Decision Tree is trained on a sample-with-replacement set from the training dataset (every  Decision Tree has its own sampled-training-set). You can limit the depth of the tree in order to simplify computation.

·   Sampling with replacement: Say there are N datapoints in the training set. Sampling with replacement, uniformly, for a sample of size N, works in the following way: in a sequence,

independently of each other, select randomly and uniformly N times from the training

datapoints. Once a datapoint is selected, it is still available for further sampling (hence

"with replacement" methodology). Each sampled-training-set will have N datapoints; some

points will be sampled overall more than once (duplicates) while other datapoints will not be sampled at all.

·   Testing: for a test datapoint, will run all T Decision Trees and average the predictions to obtain the final prediction.

Run bagging on Spambase dataset. Compare results with boosting.

PROBLEM 7 [50p] Gradient Boosted Trees for Regression

Run gradient boosting with regression trees on housing dataset. Essentially repeat the

following procedure i=1:10 rounds on the training set. Start in round i=1with labels Y_x as the original labels.

·  Train a regression tree T_i  of depth 2 on data X, labels Y_x (use your HW1 regression tree code as a procedure, or use a library).

·  Update labels for each datapoint x :  Y_x = Y_x - T_i(x). No need to update a distribution over datapoints like in Adaboost.

·  Repeat

The overall prediction function is the sum of the trees. Report training and testing error.

PROBLEM 8 [optional, no credit]

Run Boosting with ECOC functionson the Letter Recognition Data Set (also a multiclass dataset).

PROBLEM 9 [optional, no credit] Boosted Decision Trees

Do PB1 with weak learners being  full decision trees  instead of stumps. The final classifier is referred as "boosted trees". Compare the results. Hints: there are two possible ways of

doing this.

·  Option 1. The weights are taken into account when we decide the best split, like in

Adaboost. This requires you to change the decision tree training : when looking for

best split at each node, the split criteria has to account for current datapoints weights as assigned by the boosting.

·  Option 2. We can simulate the weights by sampling. In each round, when we want to  train the decision tree, we construct a new data set based on the old one. We sample from the old data set ktimes with replacement. In each sampling, each data point x_i in the old data set has probability w_i of being chosen into the new data set. k can be as large as the size old data set, or smaller. We only need to make sure there are enough data points sampled for a decision tree to be trained reliably. Then we train a decision tree on the new data set without considering weights. Weights are already    considered in sampling. In this way, you don't need to modify the decision tree

training algorithm. More generally, any weak learner, whether it can handle weights naturally or not, can be trained like this. Once the decision tree is trained, the new

data set is discarded.
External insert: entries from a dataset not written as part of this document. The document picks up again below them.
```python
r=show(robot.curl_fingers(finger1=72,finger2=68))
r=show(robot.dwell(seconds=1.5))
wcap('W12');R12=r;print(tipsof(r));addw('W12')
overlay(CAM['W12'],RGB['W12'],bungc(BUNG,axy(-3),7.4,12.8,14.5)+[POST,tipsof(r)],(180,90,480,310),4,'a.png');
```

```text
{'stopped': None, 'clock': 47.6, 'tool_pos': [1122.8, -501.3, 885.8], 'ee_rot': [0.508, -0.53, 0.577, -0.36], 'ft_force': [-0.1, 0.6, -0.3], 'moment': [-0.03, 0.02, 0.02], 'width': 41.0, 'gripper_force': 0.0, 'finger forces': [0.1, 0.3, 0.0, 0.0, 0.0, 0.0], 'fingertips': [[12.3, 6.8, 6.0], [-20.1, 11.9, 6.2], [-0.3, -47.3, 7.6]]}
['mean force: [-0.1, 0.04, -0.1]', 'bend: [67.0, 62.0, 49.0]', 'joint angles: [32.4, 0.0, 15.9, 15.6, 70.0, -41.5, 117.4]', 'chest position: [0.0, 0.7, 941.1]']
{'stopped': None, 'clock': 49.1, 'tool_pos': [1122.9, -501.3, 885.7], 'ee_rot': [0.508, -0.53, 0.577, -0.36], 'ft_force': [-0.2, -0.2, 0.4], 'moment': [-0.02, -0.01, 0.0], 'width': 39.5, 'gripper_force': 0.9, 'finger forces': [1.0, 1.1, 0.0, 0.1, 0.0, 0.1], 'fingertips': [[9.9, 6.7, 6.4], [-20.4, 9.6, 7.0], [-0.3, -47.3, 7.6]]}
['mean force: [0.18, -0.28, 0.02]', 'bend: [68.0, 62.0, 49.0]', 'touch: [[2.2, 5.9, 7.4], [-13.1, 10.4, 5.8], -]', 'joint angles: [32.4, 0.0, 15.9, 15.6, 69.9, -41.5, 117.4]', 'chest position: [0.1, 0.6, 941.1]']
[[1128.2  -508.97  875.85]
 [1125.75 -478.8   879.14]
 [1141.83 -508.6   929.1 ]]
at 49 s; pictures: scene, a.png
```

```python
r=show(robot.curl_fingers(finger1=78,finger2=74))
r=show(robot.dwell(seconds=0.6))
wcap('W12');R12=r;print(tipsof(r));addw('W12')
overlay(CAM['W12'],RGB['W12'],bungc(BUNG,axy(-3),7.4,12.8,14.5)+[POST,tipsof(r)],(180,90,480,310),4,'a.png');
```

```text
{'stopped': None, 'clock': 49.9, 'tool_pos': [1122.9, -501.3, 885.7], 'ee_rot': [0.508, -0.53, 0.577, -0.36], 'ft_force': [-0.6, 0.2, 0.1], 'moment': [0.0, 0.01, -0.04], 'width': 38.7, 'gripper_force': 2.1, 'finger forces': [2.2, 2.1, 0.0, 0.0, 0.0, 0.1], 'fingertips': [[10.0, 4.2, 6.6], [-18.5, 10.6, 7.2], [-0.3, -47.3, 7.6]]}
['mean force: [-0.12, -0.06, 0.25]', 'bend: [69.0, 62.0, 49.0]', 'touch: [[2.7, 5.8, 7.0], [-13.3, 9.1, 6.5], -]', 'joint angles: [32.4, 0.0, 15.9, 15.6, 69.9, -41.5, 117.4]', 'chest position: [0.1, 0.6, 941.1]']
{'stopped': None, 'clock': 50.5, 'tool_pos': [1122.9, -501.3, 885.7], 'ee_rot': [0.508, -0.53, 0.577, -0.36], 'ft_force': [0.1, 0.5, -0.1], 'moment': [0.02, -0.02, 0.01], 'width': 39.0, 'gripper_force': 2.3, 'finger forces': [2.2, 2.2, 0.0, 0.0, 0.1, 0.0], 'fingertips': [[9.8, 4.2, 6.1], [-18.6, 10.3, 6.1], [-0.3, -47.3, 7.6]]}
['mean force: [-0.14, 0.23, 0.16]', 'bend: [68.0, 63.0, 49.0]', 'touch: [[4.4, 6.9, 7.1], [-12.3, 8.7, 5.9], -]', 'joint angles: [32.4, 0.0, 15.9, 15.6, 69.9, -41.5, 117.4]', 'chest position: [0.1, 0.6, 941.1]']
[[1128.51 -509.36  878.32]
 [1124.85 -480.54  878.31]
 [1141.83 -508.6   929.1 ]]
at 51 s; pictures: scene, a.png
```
The only use of the newly constructed data set is in building the tree. Any other computation is based on the original data set.

PROBLEM 10 [optional, no credit] Rankboost

- Implement rankboost algorithm following the rankboost paper and run it on TREC queries.

PROBLEM 11 [Extra Credit] Gradient Boosted Trees

Run gradient boosting with regression stumps/trees on 20Newsgroup dataset dataset.